Single by The Blackeyed Susans

from the album Mouth to Mouth
- Released: June 1995
- Recorded: Autumn 1995 Fortissimo Sound Studios South Melbourne
- Genre: Rock, folk rock
- Length: 15:06
- Label: Hi Gloss Records/MDS
- Songwriter: Phil Kakulas / Rob Snarski
- Producers: Phil Kakulas (with the assistance of Rob Snarski Victor Van Vugt Andy Parsons Tony Cohen)

The Blackeyed Susans singles chronology
| "This One Eats Souls" (1994) | "Let's Live" (1995) | "Mary Mac" (1996) |

= Let's Live =

"Let's Live" is a single by The Blackeyed Susans, released in June 1995. It was the first single taken from the band's third studio album, Mouth to Mouth. It included several bonus tracks which were not available on the album, the most notable of which was a Suicide-styled re-working of the Bruce Springsteen track "State Trooper".

In Ned Raggett's (Allmusic) review he felt "The late-night-in-the-club feeling of "Let's Live" benefits from the sometimes campy string performance." In David Landgren's review he states ""Let's Live" is a slower number, replete with violins and cello, and I think it is this track that makes you realise that Blackeyed Susans are not just clones of what the aforementioned bands (Died Pretty and The Cruel Sea), but are very clearly tracing out their own path."

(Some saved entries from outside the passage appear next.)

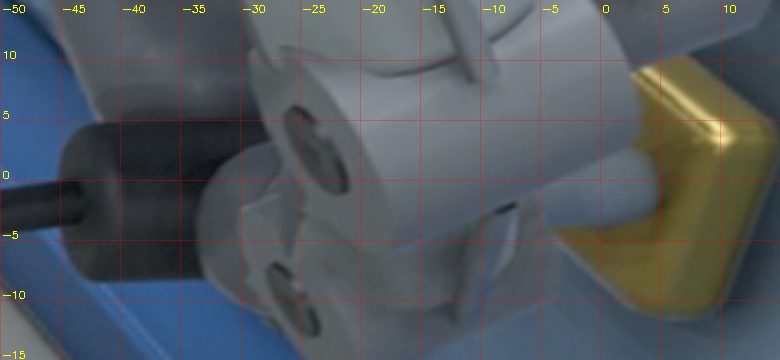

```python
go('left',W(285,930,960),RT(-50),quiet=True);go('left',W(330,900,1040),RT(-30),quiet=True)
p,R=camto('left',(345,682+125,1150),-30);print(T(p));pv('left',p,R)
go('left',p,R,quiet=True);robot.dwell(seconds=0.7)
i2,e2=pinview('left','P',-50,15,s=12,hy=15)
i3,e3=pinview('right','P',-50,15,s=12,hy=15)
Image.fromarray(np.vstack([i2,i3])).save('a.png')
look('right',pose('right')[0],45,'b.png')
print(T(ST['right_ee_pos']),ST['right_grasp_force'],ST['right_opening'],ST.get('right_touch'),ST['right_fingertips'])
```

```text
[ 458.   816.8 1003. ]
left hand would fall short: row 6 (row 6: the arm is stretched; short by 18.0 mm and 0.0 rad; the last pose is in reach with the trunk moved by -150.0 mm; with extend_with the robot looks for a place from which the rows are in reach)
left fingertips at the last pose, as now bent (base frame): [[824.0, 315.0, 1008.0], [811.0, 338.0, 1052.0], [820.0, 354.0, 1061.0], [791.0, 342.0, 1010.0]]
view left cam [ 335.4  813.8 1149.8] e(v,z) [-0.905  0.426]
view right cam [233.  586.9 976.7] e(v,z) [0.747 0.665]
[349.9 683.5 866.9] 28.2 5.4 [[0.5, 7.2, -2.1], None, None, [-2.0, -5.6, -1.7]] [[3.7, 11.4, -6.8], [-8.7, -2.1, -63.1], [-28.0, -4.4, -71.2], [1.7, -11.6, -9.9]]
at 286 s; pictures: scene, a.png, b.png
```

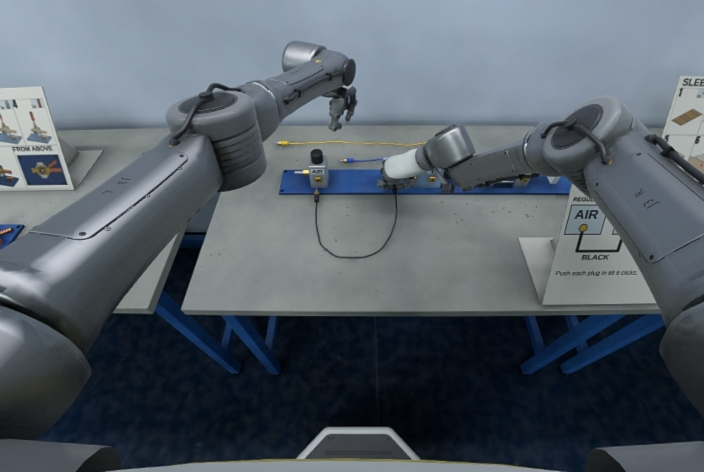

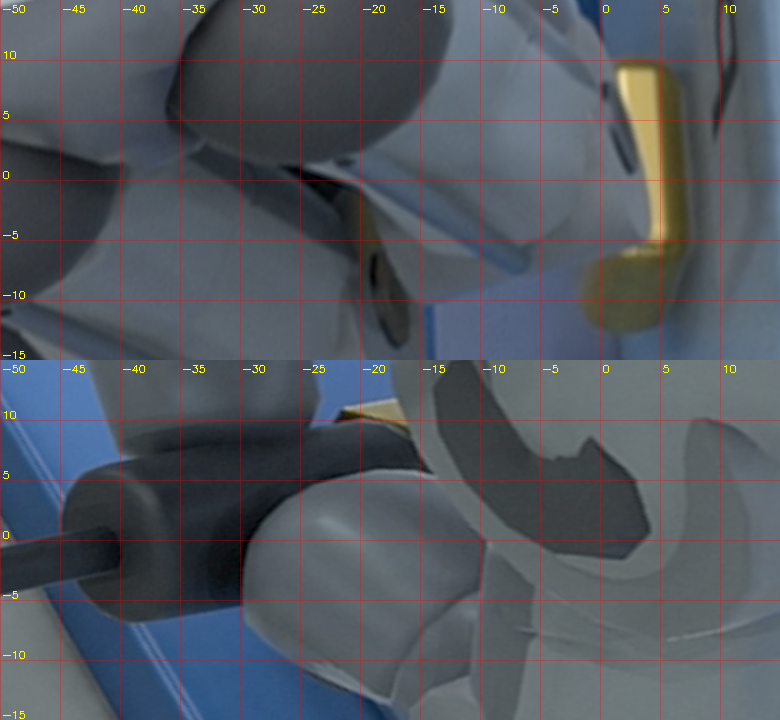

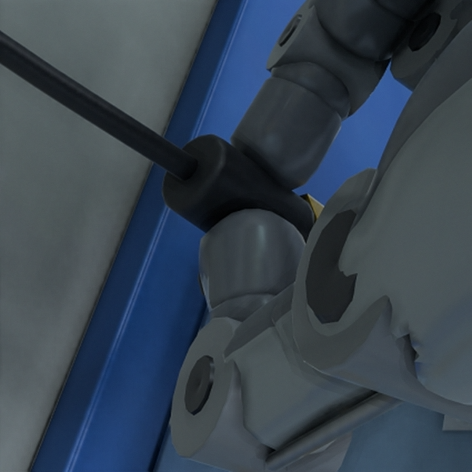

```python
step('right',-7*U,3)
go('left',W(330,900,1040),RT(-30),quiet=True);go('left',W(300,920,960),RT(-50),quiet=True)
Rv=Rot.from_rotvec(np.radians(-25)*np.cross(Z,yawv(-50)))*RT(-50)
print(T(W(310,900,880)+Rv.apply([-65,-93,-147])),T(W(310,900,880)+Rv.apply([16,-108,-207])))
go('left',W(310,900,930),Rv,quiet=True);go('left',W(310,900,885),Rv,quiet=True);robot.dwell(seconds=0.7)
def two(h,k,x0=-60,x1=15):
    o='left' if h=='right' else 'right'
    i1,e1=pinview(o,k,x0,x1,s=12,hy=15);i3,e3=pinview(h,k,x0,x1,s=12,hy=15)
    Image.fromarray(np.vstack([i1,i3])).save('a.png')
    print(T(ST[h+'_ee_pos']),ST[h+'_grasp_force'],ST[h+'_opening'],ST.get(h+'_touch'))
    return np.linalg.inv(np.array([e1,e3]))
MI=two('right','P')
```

The song was featured in the second season of the Australian television drama series, Secret Life of Us.

==Track listing==

Let's Live
| No. | Title | Writer(s) | Length |
|---|---|---|---|
| 1. | "Let's Live" | Phil Kakulas, Rob Snarski | 4:08 |
| 2. | "State Trooper" | Bruce Springsteen | 4:14 |
| 3. | "Moody River" | Gary Bruce | 3:20 |
| 4. | "You're My Flaw" | Phil Kakulas | 3:24 |

==Personnel==
===Tracks 1–3===
- Rob Snarski - vocals, guitars
- Phil Kakulas - double bass
- Kiernan Box - piano, organ
- Ashley Davies - drum kit on track 1
- Jen Anderson - violins on track 1
- Helen Mountfort - cello on track 1
- Mark C Halstead - backing vocals on track 1
- Kathryn Wemyss - string arrangement on track 1

===Track 4===
- Phil Kakulas
- Tim and Jon (the two blind boys of Bruce Street) - backing vocals

==Other credits==
1. Produced by Phil Kakulas, recorded by Victor van Vugt and Andy Parsons, mixed by Tony Cohen.
2. For Alan Vega & Martin Rev. Produced by Phil Kakulas, recorded and mixed by Andy Parsons.
3. Produced by the Blackeyed Susans, recorded by Andy Parsons, mixed by Tony Cohen.
4. Some LC "stranger music" returned with thanks. Performed and recorded by Phil Kakulas in a Stanmore bedroom, Sydney 1990. Vocal recorded by Julian Wu.